Theo Kizer was born very quickly. His mother, Nichole was about to hold him for the first time, but the doctors immediately took him to neonatal intensive care. He needed to be intubated with a breathing tube, as he was having trouble breathing. His hands were curled up and he was in critical condition. The doctors could not diagnose his abnormalities. Theo was in the NICU for two months following his birth. He was very fragile. Eventually the doctors diagnosed a very rare syndrome that has only affected 80 patients in the last 40 years. Theo’s airway and lungs were so small that it was extremely difficult to breathe. Most babies with this diagnosis do not even survive pregnancy.

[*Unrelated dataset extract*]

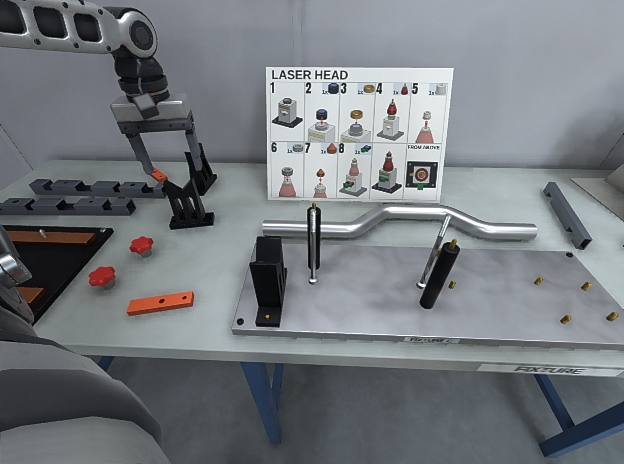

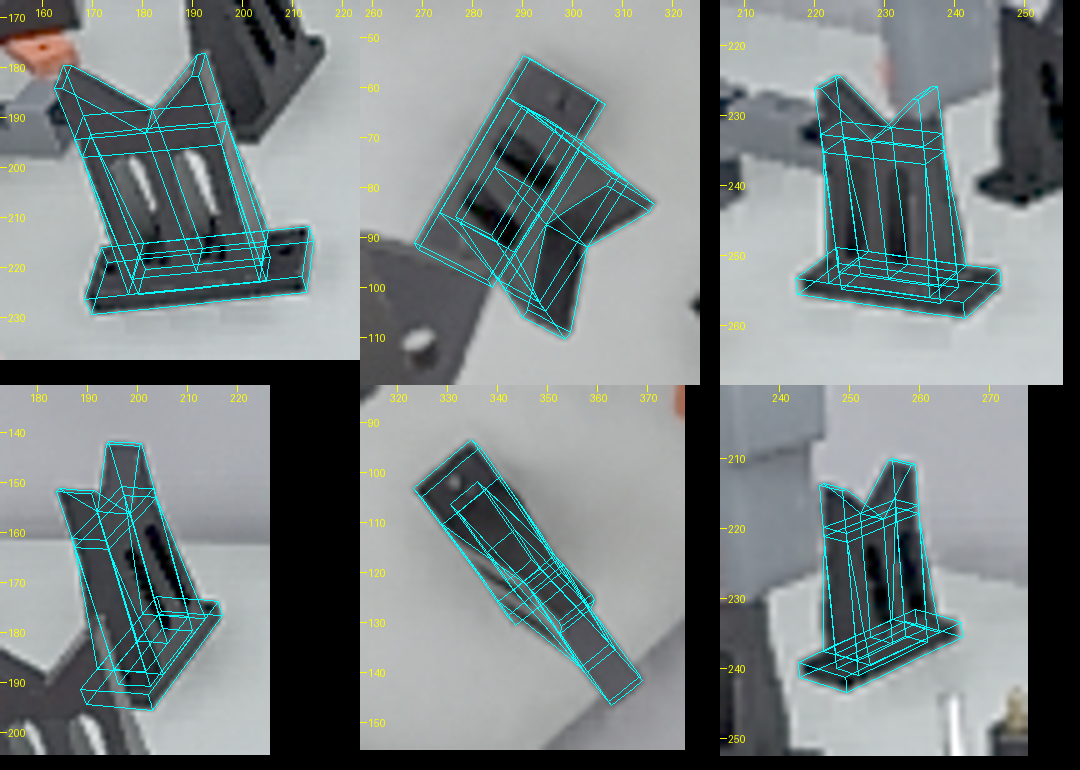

Theo was exceptionally strong at birth. He later underwent physical therapy and continued to make small strides. A very important surgery was performed within his first two months to attempt to remove his breathing tube and insert a feeding tube. “We wanted to think he would survive,” said Nick. “We knew there wasn’t a great chance. But they had to remove that tube in order for him to leave the hospital. We wanted so badly to get him out of the NICU and give him something else in his short time.”
All the nurses and doctors were in the room during the operation. They all loved Theo and everyone was chanting for him to pull through. When the tube was removed and he finally started breathing on his own, it was his biggest victory.
“We think of him as a lion because he is so tough and strong,” said Nick. “We gave him a lion blanket to represent his strength.”
Even after the operation, Theo was still exceptionally fragile and showed many complications.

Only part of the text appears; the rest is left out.